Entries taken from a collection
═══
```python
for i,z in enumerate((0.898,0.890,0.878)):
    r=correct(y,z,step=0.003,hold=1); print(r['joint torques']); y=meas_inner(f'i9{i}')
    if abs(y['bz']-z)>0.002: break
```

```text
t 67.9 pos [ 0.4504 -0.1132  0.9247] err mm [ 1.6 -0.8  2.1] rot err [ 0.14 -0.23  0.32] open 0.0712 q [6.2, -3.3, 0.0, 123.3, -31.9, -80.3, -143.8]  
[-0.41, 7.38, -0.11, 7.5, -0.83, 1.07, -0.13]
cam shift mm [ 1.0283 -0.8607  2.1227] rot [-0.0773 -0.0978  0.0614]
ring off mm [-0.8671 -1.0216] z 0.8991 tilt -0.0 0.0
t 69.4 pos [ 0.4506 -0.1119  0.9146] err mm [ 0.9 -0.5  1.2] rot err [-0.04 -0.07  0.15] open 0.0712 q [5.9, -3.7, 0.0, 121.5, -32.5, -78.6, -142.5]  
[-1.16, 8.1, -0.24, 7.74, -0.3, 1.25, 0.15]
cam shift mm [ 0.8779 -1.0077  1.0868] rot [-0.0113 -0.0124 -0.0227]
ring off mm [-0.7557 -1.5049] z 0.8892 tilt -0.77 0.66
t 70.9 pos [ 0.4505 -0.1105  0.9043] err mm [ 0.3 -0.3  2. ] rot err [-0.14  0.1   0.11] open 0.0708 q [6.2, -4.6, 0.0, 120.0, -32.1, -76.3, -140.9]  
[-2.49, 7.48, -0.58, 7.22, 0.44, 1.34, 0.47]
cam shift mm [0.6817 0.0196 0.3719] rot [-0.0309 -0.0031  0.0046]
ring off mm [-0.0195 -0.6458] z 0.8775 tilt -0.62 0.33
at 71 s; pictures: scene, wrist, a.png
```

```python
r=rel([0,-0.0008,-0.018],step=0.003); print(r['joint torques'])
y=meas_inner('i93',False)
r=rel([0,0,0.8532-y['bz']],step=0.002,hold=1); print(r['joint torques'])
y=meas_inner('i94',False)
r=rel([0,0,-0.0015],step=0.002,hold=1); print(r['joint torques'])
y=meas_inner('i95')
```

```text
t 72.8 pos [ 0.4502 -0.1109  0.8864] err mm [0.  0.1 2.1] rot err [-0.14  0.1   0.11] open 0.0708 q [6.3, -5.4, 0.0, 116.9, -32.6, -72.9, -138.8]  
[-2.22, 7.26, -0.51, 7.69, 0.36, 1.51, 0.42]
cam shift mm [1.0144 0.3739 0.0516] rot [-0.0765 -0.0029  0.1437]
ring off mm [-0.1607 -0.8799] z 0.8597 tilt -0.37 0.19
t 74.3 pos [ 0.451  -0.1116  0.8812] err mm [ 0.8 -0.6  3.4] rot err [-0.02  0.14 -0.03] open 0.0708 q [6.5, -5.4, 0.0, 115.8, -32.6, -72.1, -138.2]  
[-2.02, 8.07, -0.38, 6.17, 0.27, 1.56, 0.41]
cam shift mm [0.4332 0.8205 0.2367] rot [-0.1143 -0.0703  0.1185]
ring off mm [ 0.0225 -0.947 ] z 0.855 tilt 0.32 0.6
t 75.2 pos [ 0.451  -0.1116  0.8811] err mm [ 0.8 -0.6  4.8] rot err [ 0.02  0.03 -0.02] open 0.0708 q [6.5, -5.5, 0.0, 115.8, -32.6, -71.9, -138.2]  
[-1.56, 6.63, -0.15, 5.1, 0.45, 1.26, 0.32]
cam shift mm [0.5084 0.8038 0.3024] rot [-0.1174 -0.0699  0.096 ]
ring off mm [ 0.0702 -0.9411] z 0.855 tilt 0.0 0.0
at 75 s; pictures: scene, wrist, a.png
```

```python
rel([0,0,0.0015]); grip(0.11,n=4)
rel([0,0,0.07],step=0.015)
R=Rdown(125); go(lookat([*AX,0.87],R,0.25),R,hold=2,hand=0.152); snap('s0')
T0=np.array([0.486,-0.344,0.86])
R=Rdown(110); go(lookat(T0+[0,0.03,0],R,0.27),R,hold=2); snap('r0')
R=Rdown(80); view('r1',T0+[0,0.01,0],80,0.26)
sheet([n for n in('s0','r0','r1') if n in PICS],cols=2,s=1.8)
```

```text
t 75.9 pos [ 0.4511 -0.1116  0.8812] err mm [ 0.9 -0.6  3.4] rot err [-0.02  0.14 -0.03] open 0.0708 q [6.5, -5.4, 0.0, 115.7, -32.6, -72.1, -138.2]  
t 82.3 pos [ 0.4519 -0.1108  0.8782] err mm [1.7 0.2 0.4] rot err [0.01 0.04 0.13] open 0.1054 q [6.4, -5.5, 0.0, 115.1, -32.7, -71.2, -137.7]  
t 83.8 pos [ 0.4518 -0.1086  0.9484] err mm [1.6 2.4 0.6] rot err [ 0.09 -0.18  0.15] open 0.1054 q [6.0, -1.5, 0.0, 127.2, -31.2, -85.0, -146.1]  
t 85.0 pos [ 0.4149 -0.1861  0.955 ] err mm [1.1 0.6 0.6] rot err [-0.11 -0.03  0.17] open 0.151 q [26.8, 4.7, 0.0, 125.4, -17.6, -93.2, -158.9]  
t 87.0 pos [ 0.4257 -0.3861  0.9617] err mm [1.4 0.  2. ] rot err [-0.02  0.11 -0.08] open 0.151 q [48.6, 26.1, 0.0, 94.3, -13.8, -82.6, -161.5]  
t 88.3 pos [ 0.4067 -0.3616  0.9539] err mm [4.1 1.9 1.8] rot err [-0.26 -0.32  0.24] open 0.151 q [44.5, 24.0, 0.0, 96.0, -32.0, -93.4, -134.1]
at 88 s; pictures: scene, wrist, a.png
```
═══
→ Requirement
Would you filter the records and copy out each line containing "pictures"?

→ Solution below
at 71 s; pictures: scene, wrist, a.png
at 75 s; pictures: scene, wrist, a.png
at 88 s; pictures: scene, wrist, a.png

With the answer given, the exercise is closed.